¹ Institut de Minéralogie et de Physique des Milieux Condensés, UMR7590, Université Paris VI et VII, Institut de Physique du Globe de Paris, 140 Rue de Lourmel, F-75015, France
² Laboratoire de Structure et Propriétés de l’Etat Solide, ESA CNRS 8008-Bâtiment C6, Université des Sciences et Technologie de Lille, 59655 Villeneuve d’Ascq Cedex, France
³ Laboratoire CP2M Faculté des Sciences et Techniques de Saint Jerôme, Université d’Aix-Marseille, III, F-13397 Marseille Cedex 20, France
⁴ Laboratoire de Sciences de la Terre, UMR5570, CNRS-UCB Lyon1-ENS Lyon, Bat. Géode, 2 Rue Raphaël Dubois, F-69622 Villeurbanne Cedex, France
⁵ European Synchrotron Radiation Facility, BP220, F-38043 Grenoble, France

Natural mid-ocean ridge basalt (MORB) samples recovered from diamond-anvil cell (DAC) experiments performed between 33 to 89 GPa and 1700 to 2600 K were studied with a transmission electron microscope (TEM).
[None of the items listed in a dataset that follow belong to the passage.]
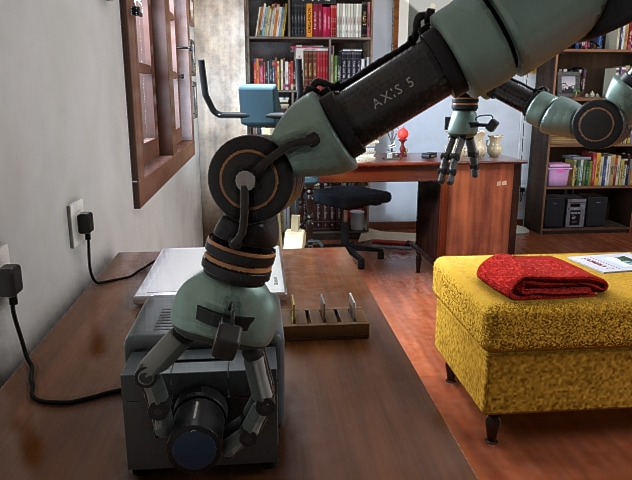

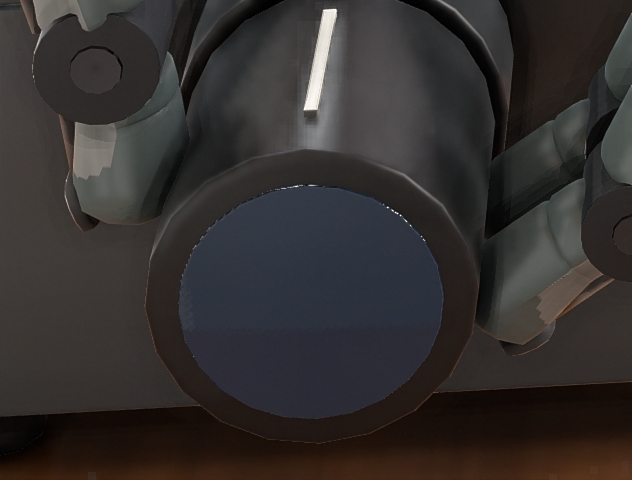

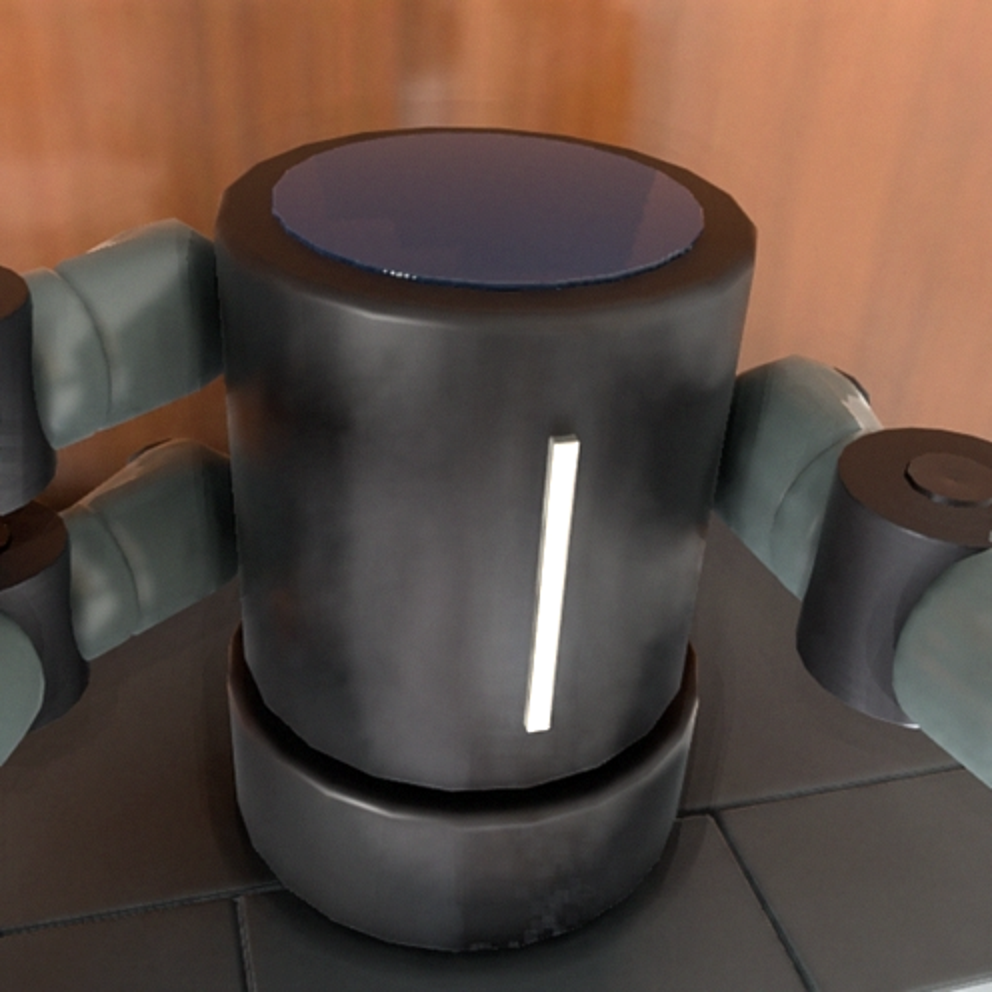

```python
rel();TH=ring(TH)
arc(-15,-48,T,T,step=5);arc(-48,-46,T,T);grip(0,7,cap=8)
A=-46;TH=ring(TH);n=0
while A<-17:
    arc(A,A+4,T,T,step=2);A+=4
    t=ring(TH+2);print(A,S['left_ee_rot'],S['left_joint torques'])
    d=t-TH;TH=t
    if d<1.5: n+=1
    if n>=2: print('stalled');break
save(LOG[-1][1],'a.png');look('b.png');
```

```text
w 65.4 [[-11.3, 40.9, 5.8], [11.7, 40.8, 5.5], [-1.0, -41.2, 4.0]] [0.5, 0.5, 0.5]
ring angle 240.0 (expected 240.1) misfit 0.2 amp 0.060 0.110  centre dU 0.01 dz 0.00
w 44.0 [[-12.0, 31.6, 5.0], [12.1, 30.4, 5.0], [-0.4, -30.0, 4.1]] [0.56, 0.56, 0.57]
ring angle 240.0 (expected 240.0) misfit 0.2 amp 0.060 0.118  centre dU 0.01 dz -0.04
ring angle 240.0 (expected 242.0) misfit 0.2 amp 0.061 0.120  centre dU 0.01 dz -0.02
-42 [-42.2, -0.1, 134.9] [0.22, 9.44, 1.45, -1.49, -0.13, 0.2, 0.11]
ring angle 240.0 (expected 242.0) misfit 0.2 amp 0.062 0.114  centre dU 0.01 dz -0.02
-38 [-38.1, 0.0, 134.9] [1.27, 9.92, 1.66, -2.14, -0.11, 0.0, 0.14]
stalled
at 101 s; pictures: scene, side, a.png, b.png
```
We used the focused ion beam (FIB) lift-out technique to prepare the recovered high-pressure, laser-heated samples for TEM study. Observations of TEM sections show the presence of five phases for samples transformed at pressures ranging from 33 to 45 GPa: Al-bearing Mg-perovskite, Ca-silicate perovskite, stishovite, and two Al-rich phases. The Al-rich phases were identified by selected area electron diffraction (SAED) patterns and chemical composition analysis, and include the new aluminous (NAL) phase with hexagonal structure and the calcium ferrite (CF) type phase. Chemical analyses obtained by analytical transmission electron microscopy (ATEM) show that Mg-silicate perovskite is the major host for Al, with significant amounts also distributed between the CF-type and NAL phases, and less than 1 wt% in stishovite. Beyond pressures of ~40 GPa (~1100 km depth), the Al content of Mg-perovskite and CF-type phase increases. Between 45 and 50 GPa, the NAL phase disappears. This mineralogical change may explain reported seismic anomalies in subduction zones at mid-mantle depths.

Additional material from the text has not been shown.